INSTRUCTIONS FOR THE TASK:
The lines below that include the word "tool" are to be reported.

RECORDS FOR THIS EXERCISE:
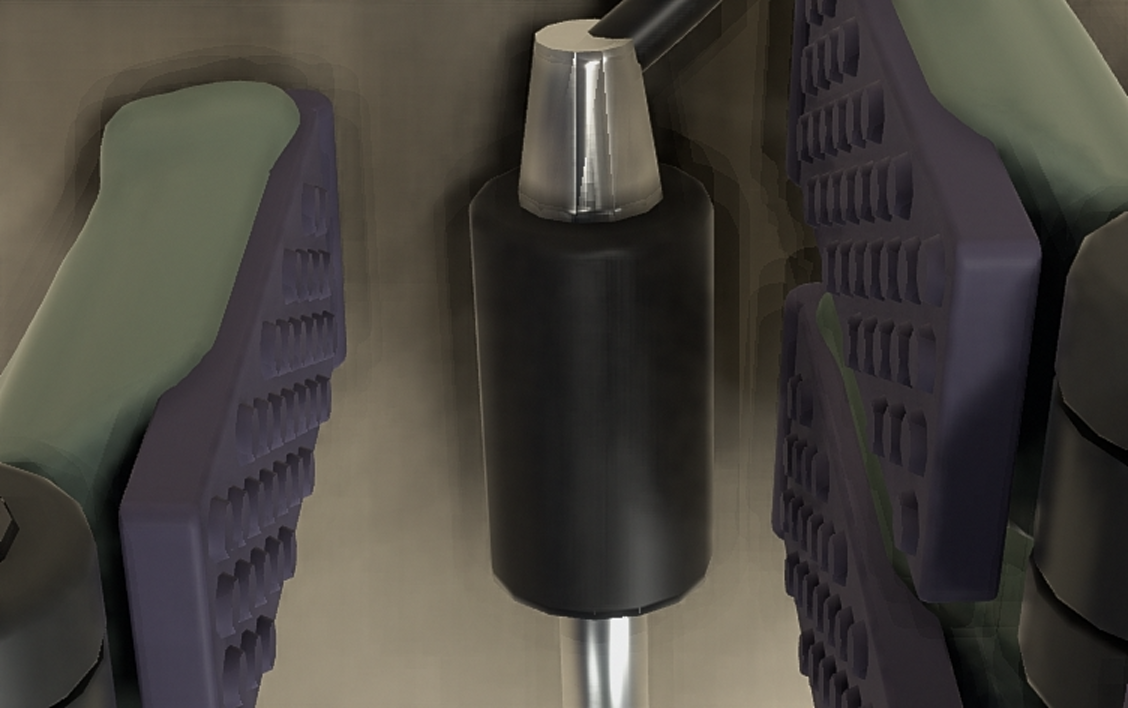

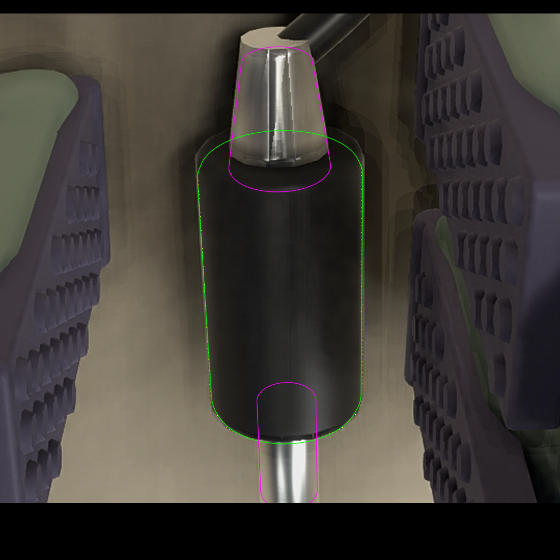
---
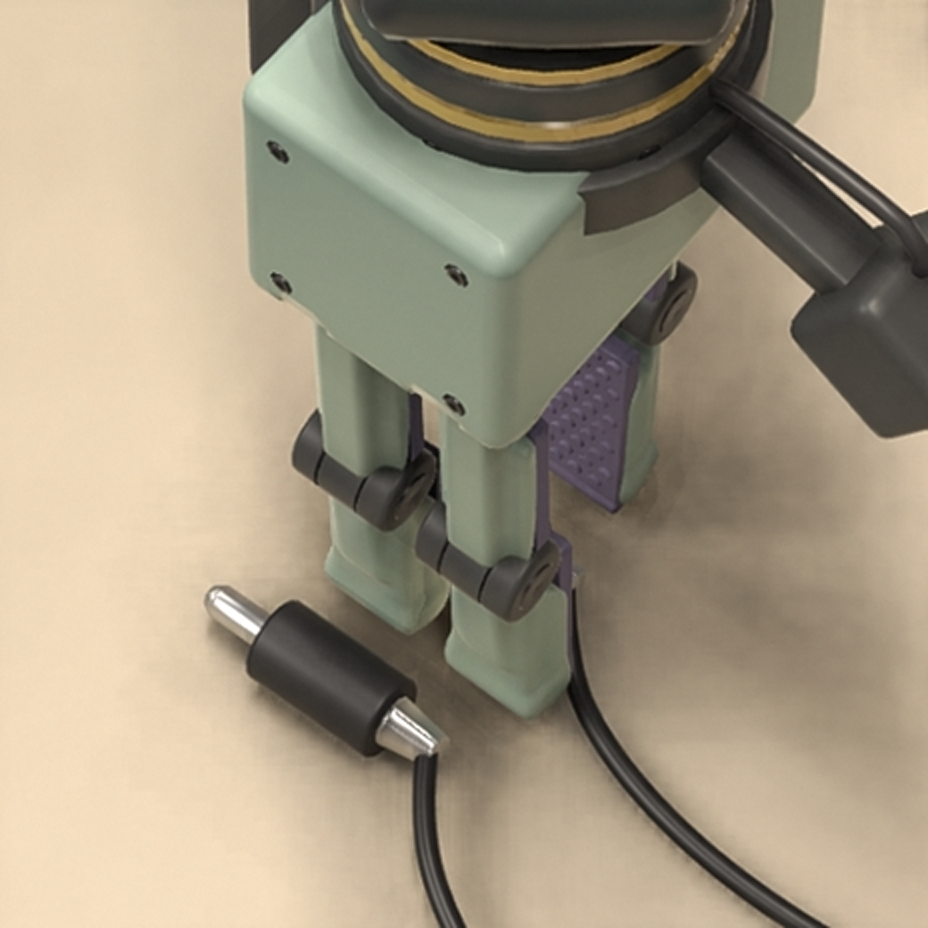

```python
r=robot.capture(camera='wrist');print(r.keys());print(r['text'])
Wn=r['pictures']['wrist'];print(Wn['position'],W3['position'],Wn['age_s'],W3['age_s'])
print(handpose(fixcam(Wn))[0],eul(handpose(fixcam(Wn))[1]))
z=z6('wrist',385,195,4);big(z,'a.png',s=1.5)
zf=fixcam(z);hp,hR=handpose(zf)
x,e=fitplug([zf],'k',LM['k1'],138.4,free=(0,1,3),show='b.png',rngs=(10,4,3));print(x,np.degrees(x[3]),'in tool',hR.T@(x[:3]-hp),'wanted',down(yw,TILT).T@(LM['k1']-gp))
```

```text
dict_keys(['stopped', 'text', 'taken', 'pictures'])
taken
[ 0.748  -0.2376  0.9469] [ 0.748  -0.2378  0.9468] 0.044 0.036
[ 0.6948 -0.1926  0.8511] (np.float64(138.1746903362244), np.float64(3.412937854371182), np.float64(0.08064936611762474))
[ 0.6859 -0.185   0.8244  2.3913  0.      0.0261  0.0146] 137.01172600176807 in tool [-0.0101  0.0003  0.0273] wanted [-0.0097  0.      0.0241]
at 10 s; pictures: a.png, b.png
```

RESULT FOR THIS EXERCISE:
x,e=fitplug([zf],'k',LM['k1'],138.4,free=(0,1,3),show='b.png',rngs=(10,4,3));print(x,np.degrees(x[3]),'in tool',hR.T@(x[:3]-hp),'wanted',down(yw,TILT).T@(LM['k1']-gp))
[ 0.6859 -0.185   0.8244  2.3913  0.      0.0261  0.0146] 137.01172600176807 in tool [-0.0101  0.0003  0.0273] wanted [-0.0097  0.      0.0241]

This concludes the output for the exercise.